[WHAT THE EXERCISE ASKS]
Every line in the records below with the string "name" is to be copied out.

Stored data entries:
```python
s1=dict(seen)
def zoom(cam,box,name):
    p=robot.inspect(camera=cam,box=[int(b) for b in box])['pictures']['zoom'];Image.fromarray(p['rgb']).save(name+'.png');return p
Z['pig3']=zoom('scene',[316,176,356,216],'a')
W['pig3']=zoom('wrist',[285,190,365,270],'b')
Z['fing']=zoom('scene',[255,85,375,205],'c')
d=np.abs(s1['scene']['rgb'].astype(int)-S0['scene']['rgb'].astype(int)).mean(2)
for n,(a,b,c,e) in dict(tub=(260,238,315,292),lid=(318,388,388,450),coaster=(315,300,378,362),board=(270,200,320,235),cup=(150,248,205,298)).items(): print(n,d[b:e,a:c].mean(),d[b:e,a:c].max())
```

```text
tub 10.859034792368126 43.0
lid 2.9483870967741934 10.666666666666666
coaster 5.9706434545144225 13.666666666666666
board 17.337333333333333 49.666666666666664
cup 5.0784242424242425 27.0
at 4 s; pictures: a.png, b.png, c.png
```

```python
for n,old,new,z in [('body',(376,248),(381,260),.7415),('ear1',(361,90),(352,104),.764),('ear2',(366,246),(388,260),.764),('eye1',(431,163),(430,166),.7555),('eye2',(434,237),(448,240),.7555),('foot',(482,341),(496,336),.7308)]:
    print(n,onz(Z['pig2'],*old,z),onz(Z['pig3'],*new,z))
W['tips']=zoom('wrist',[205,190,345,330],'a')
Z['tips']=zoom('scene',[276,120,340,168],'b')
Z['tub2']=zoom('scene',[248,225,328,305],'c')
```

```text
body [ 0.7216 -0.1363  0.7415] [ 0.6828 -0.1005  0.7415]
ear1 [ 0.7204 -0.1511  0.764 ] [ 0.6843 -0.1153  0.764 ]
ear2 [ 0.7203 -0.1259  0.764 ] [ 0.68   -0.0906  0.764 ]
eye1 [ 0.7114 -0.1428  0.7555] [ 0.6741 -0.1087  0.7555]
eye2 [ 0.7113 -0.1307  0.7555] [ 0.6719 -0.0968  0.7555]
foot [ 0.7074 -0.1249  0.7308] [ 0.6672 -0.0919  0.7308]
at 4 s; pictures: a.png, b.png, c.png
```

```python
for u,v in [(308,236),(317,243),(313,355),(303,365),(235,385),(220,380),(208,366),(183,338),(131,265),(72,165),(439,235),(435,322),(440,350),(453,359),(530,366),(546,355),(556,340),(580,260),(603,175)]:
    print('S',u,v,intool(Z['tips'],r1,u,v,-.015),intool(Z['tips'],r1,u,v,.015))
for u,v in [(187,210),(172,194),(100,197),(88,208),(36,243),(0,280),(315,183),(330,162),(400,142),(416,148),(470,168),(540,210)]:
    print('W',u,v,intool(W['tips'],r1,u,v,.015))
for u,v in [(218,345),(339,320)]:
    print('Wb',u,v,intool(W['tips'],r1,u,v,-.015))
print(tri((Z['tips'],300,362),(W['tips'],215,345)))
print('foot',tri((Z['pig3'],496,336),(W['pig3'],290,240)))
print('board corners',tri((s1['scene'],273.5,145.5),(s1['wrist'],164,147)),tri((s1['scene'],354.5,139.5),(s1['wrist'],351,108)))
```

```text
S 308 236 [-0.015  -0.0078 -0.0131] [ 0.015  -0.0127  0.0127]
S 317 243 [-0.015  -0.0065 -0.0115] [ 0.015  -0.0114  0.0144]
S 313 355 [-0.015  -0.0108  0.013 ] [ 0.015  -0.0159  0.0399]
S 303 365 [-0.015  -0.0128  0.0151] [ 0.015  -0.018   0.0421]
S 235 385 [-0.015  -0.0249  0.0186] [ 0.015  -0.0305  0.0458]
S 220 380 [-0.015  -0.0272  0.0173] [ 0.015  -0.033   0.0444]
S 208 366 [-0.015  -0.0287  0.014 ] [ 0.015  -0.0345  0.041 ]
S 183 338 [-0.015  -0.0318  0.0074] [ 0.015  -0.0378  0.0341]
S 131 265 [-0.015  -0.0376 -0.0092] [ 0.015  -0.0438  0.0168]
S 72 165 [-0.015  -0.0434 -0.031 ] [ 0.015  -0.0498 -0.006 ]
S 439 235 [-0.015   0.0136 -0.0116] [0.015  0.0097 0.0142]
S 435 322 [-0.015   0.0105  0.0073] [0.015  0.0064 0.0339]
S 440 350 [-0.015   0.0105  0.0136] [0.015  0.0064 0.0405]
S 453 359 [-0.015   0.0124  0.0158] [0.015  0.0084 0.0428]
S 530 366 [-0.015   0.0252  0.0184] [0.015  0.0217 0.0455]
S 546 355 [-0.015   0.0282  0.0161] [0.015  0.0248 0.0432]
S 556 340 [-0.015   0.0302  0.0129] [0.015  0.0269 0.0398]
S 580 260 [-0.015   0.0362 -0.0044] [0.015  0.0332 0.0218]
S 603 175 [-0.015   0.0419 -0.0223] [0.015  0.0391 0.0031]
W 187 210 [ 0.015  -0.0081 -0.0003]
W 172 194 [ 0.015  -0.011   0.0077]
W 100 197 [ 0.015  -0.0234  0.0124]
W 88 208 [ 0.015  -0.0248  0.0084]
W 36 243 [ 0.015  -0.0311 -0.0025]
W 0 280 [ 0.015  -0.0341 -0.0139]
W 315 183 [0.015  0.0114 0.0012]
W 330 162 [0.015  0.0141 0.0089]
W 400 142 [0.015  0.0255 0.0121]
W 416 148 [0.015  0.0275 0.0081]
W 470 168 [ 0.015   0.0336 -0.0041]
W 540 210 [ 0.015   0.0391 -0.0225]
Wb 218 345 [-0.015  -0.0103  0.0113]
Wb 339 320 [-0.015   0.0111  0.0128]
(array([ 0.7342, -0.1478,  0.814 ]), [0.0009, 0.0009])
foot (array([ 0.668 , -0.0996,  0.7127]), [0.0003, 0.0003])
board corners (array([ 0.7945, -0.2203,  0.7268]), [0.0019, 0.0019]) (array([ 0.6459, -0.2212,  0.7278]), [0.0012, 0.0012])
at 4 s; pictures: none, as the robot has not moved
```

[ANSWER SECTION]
def zoom(cam,box,name):
    p=robot.inspect(camera=cam,box=[int(b) for b in box])['pictures']['zoom'];Image.fromarray(p['rgb']).save(name+'.png');return p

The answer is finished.